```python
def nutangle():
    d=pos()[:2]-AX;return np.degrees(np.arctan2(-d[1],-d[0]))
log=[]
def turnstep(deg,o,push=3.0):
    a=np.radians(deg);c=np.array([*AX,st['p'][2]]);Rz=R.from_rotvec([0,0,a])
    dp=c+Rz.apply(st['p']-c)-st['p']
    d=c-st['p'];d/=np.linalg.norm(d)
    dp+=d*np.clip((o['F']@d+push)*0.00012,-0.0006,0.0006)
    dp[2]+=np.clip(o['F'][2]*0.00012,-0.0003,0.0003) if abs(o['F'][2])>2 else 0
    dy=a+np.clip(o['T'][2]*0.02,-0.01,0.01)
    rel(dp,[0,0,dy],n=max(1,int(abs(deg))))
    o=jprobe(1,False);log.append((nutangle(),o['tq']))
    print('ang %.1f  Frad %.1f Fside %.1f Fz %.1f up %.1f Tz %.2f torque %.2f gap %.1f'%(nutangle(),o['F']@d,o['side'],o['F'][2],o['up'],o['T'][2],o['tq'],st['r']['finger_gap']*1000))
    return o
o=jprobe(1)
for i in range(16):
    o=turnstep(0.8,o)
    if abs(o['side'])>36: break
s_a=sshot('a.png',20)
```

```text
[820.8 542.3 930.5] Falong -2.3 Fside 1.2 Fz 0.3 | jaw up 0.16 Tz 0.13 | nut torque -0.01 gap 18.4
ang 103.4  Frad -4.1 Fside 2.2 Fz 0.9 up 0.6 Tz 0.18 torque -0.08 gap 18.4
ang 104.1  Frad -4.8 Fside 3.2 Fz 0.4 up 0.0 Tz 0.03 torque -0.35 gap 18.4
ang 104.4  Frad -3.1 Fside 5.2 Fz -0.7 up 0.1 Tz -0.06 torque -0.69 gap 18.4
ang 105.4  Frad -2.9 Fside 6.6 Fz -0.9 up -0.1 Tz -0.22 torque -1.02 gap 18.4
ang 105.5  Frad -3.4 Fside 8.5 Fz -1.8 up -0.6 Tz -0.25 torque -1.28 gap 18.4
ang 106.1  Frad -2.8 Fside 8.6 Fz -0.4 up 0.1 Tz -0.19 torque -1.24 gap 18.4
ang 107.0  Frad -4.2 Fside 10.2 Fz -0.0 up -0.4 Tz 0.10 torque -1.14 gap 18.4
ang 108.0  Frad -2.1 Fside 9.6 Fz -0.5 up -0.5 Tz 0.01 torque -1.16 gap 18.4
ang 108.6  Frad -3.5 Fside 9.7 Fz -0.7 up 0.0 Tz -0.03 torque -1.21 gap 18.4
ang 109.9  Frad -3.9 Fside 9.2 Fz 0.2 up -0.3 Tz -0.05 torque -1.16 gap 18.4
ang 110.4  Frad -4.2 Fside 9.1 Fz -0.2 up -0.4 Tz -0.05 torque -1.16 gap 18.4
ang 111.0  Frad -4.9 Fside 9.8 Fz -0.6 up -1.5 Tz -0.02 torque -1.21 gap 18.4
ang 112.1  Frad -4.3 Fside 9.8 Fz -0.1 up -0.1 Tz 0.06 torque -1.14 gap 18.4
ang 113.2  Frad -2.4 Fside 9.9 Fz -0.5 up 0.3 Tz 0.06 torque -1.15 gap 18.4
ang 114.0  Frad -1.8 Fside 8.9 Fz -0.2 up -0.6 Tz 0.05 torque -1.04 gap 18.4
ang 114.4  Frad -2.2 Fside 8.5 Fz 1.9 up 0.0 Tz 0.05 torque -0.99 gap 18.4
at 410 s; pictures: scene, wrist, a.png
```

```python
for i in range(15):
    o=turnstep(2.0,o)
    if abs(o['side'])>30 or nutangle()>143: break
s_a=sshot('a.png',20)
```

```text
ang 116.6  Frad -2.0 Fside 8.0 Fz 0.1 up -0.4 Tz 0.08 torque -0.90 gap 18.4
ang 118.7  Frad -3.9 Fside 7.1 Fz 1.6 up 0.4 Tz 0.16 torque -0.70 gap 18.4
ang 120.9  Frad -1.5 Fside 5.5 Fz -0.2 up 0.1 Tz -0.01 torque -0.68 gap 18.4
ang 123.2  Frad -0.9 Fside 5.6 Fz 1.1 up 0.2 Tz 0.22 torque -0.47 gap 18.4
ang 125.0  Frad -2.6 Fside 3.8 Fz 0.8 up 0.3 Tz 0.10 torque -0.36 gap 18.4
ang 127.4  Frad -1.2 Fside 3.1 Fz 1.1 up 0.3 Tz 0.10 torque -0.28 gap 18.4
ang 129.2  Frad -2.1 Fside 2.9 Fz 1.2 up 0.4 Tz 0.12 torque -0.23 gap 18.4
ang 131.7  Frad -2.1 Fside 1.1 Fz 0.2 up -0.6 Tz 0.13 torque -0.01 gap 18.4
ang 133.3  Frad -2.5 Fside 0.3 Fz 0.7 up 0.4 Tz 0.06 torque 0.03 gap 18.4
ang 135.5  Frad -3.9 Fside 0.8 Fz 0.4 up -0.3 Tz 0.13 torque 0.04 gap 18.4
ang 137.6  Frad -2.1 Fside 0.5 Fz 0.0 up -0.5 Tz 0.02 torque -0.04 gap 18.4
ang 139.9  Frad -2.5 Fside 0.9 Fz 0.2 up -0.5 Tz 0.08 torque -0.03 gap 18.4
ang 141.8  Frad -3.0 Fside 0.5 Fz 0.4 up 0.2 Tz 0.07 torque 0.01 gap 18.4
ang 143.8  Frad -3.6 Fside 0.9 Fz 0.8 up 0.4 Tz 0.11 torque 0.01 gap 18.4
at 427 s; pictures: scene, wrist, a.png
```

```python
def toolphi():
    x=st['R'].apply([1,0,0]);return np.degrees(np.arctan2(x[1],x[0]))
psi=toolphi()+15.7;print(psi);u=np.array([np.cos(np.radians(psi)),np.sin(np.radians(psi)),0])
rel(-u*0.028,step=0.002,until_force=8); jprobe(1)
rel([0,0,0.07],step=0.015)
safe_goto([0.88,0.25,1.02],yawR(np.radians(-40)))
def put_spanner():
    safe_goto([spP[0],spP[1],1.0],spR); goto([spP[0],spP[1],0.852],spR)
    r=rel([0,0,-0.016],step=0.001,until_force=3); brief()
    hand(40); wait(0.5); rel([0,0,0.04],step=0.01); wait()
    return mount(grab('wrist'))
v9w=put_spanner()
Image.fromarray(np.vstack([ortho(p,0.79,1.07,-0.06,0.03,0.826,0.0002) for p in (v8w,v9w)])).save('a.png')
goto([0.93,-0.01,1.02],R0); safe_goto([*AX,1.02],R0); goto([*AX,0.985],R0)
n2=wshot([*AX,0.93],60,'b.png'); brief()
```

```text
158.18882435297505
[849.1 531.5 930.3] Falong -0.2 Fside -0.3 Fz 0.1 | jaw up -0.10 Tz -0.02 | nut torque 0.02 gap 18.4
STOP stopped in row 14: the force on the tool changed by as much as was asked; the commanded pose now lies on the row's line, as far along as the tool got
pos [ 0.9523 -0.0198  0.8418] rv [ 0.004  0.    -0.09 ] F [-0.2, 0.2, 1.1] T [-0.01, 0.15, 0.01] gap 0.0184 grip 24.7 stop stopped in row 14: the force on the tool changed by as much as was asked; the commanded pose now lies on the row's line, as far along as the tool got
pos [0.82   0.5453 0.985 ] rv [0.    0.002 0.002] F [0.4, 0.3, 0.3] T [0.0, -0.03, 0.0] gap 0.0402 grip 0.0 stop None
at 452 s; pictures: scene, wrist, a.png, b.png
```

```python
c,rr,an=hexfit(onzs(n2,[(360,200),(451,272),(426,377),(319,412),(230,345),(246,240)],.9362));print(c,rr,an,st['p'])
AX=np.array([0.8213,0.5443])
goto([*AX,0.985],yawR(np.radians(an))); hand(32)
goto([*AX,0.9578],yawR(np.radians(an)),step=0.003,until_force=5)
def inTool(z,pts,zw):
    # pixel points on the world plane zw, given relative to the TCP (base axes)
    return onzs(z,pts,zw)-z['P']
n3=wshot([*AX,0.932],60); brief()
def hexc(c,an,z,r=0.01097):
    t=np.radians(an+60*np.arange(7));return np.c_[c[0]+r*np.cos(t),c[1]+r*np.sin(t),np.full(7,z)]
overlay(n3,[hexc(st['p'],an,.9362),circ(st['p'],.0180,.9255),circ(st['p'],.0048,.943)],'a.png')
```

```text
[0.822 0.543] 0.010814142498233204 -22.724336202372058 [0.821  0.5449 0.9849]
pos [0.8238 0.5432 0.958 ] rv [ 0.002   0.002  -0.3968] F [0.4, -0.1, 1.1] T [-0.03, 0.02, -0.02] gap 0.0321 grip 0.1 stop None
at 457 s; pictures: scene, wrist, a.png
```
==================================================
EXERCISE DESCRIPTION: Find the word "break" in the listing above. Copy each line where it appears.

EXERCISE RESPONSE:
    if abs(o['side'])>36: break
    if abs(o['side'])>30 or nutangle()>143: break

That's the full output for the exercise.